Antonio Zurera Aragón, Marécage — t.02 : “Prospero”

Deux mondes, deux univers…

Maré­cage est un ter­ri­toire mau­dit, aux limites indé­fi­nies, peu­plé d’étranges créa­tures. Inhos­pi­ta­lier, il est le lieu où le royaume déporte les cri­mi­nels. Mais c’est là que le capi­taine de la garde a décidé de cacher Ysaut, l’héritière du trône, pour évi­ter qu’elle ne soit la vic­time de trop nom­breux complots.

Dans le royaume de Palan­tia, la paix a été signée entre le duc Anselme et le prince Oblonsky. Dans la tour de l’Académie, à Mont Royal, la capi­tale, un groupe d’individus iden­ti­fiés par un numéro, por­tant des masques, décide de la des­ti­née du royaume. Le roi Chris­tian, monté sur le trône après la dis­pa­ri­tion de la prin­cesse Ysaut, leur convient. Même s’il revient cher, les pro­fits sont consé­quents.
C’est à la demande de son père, le duc Anselme, que Pros­pero, fai­sant retraite dans un monas­tère, accepte de reve­nir à la cour. Dans les maré­cages, la situa­tion se dégrade, l’équilibre des tri­bus est menacé avec l’arrivée mas­sive de tous ces ban­nis pour des brou­tilles, pour ne pas pou­voir payer les impôts de plus en plus lourds. C’est là qu’Angelika, le grand amour de Pros­pero, s’est réfu­giée sous le nom de Som­bra. Elle concourt à faire gagner une bataille. Mais Pros­pero veut plus qu’une simple place à la cour et Som­bra veut par­tir à la recherche de créa­tures mythiques répu­tées dangereuses…

C’est dans une atmo­sphère de com­plots, de batailles, de duels, qu’Antonio Zurera Aragón déploie son his­toire. Il pro­pose un uni­vers ani­ma­lier avec des per­son­nages à l’anatomie proche de l’humain ou fran­che­ment à l’image des ani­maux. Cepen­dant, il com­pose des races hybrides à par­tir d’une com­bi­nai­son de plu­sieurs bêtes.
Deux per­son­nages prin­ci­paux se par­tagent les feux de la rampe dans cet album. D’abord Pros­pero de la Hire, un bâtard du roi Anselme, qui a été élevé à la cour avec ses cou­sins. Il ne donne cepen­dant pas satis­fac­tion à son père par son atti­tude de grand bam­bo­cheur, pré­fé­rant la fré­quen­ta­tion des bouges et des bor­dels. Puis, cette mys­té­rieuse Som­bra qui est à la recherche d’elle-même après avoir vécu un grand choc jusqu’à vou­loir gom­mer son héré­dité et son identité.

Si le récit com­porte de nom­breuses scènes épiques, le scé­na­riste intro­duit dans son uni­vers des élé­ments rela­tifs à notre société, à notre civi­li­sa­tion. Ce maré­cage est à l’image des zones oubliées par le pou­voir, ces zones rurales où les ser­vices n’existent plus, qui res­semblent de plus en plus à des déserts où la popu­la­tion s’adapte. Ce sont aussi les migra­tions et l’accueil de tous ceux qui fuient dic­ta­tures et mas­sacres. C’est le coût d’une guerre qui appau­vri un peuple au pro­fit d’une poi­gnée de nan­tis. Mais c’est aussi l’espoir d’un meilleur avenir.

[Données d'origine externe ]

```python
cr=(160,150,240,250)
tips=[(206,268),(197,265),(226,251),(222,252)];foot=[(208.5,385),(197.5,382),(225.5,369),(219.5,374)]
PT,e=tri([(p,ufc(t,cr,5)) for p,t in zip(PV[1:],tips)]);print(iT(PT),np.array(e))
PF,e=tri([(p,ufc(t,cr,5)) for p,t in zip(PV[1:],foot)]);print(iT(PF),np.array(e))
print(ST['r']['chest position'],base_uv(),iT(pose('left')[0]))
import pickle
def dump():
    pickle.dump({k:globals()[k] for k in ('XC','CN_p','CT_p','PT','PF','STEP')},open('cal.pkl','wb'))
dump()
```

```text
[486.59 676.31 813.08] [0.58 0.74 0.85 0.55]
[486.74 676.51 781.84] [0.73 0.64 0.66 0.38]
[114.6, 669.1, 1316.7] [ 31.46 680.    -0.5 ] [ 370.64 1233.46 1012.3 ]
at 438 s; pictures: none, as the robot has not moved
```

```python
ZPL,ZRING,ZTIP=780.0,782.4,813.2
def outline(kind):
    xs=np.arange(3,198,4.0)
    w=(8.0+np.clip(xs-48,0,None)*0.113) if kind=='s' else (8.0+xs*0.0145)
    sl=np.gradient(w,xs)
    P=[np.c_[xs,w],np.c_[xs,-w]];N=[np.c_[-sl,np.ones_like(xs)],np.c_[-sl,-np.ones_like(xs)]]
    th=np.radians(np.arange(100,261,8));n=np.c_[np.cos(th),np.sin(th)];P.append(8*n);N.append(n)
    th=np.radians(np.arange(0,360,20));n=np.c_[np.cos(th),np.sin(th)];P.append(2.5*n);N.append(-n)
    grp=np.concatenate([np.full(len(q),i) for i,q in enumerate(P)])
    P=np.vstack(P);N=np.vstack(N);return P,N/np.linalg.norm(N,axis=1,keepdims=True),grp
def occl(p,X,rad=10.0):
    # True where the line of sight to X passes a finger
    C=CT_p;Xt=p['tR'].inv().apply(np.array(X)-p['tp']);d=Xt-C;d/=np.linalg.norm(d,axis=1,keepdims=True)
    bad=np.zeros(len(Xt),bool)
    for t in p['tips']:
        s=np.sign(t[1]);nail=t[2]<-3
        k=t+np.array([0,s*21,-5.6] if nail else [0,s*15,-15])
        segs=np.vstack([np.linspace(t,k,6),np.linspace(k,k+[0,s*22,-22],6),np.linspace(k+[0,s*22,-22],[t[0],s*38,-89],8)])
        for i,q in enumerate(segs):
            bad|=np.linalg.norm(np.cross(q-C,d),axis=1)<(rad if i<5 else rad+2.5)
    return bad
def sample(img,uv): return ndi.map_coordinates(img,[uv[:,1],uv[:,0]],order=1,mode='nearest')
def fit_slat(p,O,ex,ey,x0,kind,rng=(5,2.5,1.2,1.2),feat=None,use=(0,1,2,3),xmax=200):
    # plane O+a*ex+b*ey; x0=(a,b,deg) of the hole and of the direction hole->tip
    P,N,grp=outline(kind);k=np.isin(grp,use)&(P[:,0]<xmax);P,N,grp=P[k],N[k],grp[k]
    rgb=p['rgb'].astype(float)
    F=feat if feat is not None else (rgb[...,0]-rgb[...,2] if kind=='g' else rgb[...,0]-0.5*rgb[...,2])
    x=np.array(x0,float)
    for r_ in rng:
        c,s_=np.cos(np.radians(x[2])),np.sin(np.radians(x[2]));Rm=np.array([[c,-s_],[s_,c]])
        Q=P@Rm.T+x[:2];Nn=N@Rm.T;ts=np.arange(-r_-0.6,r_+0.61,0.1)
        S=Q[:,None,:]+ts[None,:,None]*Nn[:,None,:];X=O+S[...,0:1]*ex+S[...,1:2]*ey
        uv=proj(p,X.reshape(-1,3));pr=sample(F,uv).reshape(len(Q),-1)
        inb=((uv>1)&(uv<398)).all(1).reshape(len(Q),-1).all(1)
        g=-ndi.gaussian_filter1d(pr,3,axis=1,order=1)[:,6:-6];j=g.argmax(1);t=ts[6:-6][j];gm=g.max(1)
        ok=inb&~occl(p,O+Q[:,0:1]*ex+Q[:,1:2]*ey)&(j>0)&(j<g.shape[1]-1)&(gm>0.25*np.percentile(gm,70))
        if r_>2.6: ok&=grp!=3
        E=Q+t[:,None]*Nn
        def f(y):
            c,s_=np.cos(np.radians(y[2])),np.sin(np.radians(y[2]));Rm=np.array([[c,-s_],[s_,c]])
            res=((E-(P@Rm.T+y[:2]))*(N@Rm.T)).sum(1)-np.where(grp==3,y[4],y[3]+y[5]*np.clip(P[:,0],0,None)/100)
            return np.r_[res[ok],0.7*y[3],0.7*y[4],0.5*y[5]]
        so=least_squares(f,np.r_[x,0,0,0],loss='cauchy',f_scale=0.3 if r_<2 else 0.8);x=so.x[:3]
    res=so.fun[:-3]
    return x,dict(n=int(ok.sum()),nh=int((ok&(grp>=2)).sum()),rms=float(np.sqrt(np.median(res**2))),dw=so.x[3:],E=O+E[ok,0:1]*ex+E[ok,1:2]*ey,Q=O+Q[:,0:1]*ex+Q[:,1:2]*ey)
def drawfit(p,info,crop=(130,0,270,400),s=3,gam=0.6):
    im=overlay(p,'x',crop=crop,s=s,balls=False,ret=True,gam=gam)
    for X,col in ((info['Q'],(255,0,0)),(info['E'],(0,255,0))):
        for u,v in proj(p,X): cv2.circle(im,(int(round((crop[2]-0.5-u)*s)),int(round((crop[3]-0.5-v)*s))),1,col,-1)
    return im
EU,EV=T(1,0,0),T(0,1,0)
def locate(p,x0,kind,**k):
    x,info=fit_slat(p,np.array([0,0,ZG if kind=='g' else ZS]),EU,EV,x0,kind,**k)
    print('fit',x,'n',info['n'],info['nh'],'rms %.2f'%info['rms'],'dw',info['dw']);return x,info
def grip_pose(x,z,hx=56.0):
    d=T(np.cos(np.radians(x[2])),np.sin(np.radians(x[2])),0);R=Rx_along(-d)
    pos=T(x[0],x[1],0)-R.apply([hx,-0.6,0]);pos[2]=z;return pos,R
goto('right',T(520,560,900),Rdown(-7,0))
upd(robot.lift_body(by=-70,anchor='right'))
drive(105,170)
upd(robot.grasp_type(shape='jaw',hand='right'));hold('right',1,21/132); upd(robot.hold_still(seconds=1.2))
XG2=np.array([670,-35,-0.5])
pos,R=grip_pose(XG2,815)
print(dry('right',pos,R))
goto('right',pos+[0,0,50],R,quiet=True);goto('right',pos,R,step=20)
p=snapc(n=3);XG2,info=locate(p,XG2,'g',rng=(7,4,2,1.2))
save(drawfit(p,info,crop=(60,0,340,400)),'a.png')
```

Le scé­na­riste assure le des­sin, un gra­phisme puis­sant, géné­reux, foi­son­nant où le trait vif déborde d’énergie. Il mul­ti­plie les détails et anime de belle manière son monde ani­ma­lier. La mise en cou­leur est l’œuvre de Hiroyuki Ooshima qui donne une puis­sance sup­plé­men­taire et enchante les planches.
Avec ce second tome, l’histoire conti­nue à être pas­sion­nante avec une intrigue qui mul­ti­plie les rebon­dis­se­ments tout en offrant, avec ce gra­phisme spec­ta­cu­laire, un régal pour le regard.

serge per­raud

Anto­nio Zurera Aragón (scé­na­rio et des­sin) & Hiroyuki Ooshima (cou­leurs), Maré­cage — t.02 : Pros­pero, Dupuis, coll. “Grand Public”, mai 2024, 120 p. — 21,95 €.